Mercado de casamento opera em baixa

– “E o post novo?”, perguntou a Julia.

– “Pois é”, respondi. “Será que tem alguém nesses dias querendo ler alguma coisa sobre o amor? E a minha concentração, que anda tão perdida por aí?”.

– “Então…escreve sobre isso”

– “Vixe… não!”

Nas últimas semanas minha cabeça vagava em busca do próximo post, mergulhada nas análises, debates e fatos que passaram a invadir nosso cotidiano. Não bastasse isso entravam em cena os preparativos finais para meu novo projeto, com uma intensa troca de e-mails, mensagens, telefonemas, num vai-e-vem diário de conversas, perguntas e decisões inadiáveis. Escalar o Himalaia devia ser mais fácil do que manter concentração e disciplina.

Em meio a esses pensamentos topei com um e-mail da Lulu. Oops, quem é essa? “Olá Marcia, nós temos algumas notícias empolgantes para compartilhar. O Lulu tem um novo propósito e agora é 100% dedicado a te ajudar a encontrar o Sr. Perfeito ou a Sra. Maravilhosa …Com amor, Lulu”.

Ahhhaaaan! então “a” Lulu é “o” Lulu – aquele aplicativo do qual, desde seu lançamento atormentado eu nunca mais tinha ouvido falar. Esse mercado virtual de casamentos reaparecia agora na minha vida, cheio de amor prá dar como político em período eleitoral, prometendo me ajudar a encontrar a minha cara-metade. Ora ora, pelo andar da carruagem o tal sonho dourado deve estar precisando de propaganda. Quem sabe um empurrãozinho da/o Lulu poderia reverter o que as pesquisas indicam? E o que elas dizem é que o casamento vem descendo a ladeira do desencanto, principalmente entre as mulheres – isso mesmo que você leu, entre as mulheres.

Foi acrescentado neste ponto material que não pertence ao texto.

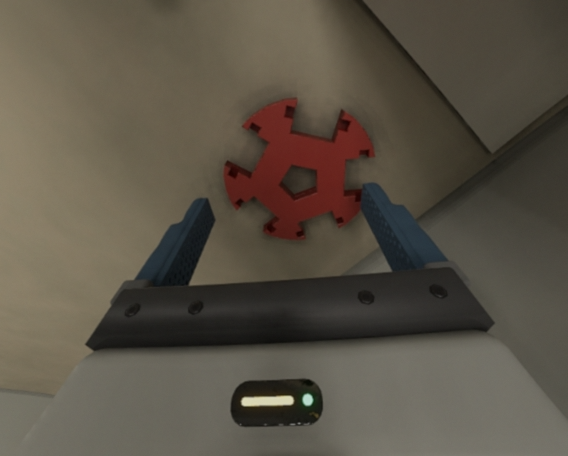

“Marriage Market Takeover” (“invadindo o mercado de casamentos” na tradução da BBC, onde vi a notícia) é um vídeo que viralizou (clique na legenda para ativá-la), compartilhado no Facebook mundo afora. É uma campanha publicitária em estilo documentário feita por uma marca de produto de beleza para as chinesas. Atenção: “mercado de casamentos” deve ser entendido literalmente, como uma praça onde os pais levam cartazes com perfis de suas filhas e filhos para serem escolhidos por outros pais.

O caso é o seguinte: na China a prioridade das mulheres deve ser o casamento e a maternidade e elas são obrigadas a se casar até os 25 anos. As que não obedecem a essa regra são chamadas de “as mulheres que sobraram” – as “sheng nu”. “As pessoas acham que uma mulher solteira é incompleta”, diz uma delas. Para as famílias, é falta de respeito a filha que não se casa até essa idade. “Na cultura chinesa, respeitar os pais é o mais importante”, diz uma mulher que não consegue segurar o choro. “E não se casar é visto como o maior sinal de desrespeito”. Um pai diz que morreria do coração se sua filha não se casasse.

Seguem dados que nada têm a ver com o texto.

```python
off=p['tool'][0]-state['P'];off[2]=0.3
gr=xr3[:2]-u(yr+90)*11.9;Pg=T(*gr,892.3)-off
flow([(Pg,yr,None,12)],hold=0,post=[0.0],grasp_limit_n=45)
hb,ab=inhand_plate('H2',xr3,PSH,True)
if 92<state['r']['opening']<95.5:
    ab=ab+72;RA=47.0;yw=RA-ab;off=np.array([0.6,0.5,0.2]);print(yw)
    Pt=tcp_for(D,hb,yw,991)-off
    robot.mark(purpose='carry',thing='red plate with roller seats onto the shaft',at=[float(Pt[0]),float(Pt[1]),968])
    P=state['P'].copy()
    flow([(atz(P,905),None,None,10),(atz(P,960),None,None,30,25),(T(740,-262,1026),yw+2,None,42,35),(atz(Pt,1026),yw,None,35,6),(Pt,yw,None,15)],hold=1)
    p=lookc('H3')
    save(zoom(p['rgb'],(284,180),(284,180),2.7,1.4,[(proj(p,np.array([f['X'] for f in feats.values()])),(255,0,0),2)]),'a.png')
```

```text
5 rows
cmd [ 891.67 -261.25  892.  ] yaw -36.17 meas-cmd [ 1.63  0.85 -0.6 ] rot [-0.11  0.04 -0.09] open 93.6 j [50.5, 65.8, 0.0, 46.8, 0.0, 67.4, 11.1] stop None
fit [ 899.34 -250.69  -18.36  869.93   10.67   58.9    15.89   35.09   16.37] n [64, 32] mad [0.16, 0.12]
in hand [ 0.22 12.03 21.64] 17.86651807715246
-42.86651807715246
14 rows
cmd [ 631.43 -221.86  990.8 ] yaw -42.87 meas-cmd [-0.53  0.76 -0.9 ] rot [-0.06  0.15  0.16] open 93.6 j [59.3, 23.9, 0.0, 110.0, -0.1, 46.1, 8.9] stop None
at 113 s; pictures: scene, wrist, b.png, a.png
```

O presidente da empresa explica que fez o vídeo como parte de uma campanha para inspirar as mulheres a tomarem seu destino nas mãos. E que mostra “um problema da vida real de mulheres chinesas talentosas e corajosas que são pressionadas para casar antes dos 27 anos, por medo de serem rotuladas como ‘sheng nu’” – mulheres que sobraram.

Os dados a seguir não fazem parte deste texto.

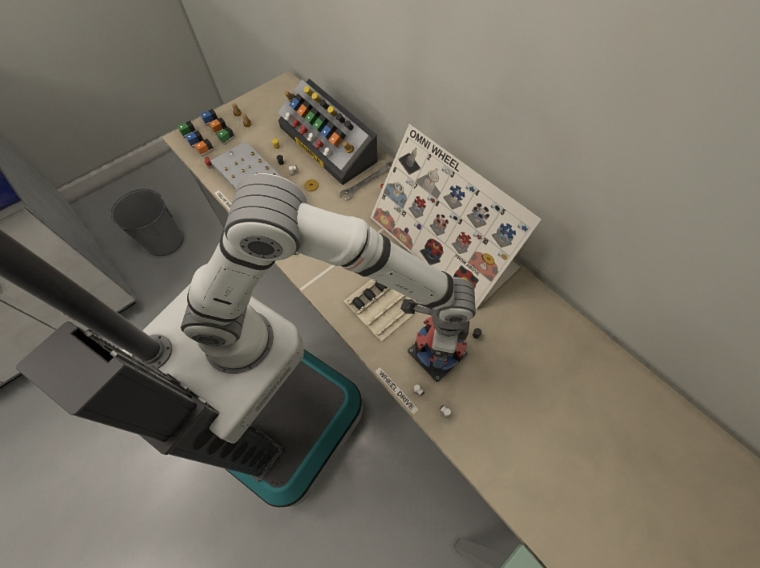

O vídeo tem sido apreciado pelas chinesas que estão lutando contra o estigma e resistindo ao casamento. “Eu sou solteira e precisava ver esse vídeo para saber que não estou sozinha e não tomei as decisões erradas. É possível ser feliz sem um homem. Não deveríamos ser punidas por nossas escolhas, já que não estamos prejudicando ninguém”.

Da China voltamos pro Brasil. Na nossa tradição as comemorações do casamento incluem – ou incluíam até outro dia – a despedida de solteiro para o homem e o chá de cozinha para a mulher. Essa diferença fala mais sobre nossas concepções do feminino do que a Emília quando engoliu a pílula falante (no Sítio do Picapau Amarelo do Monteiro Lobato).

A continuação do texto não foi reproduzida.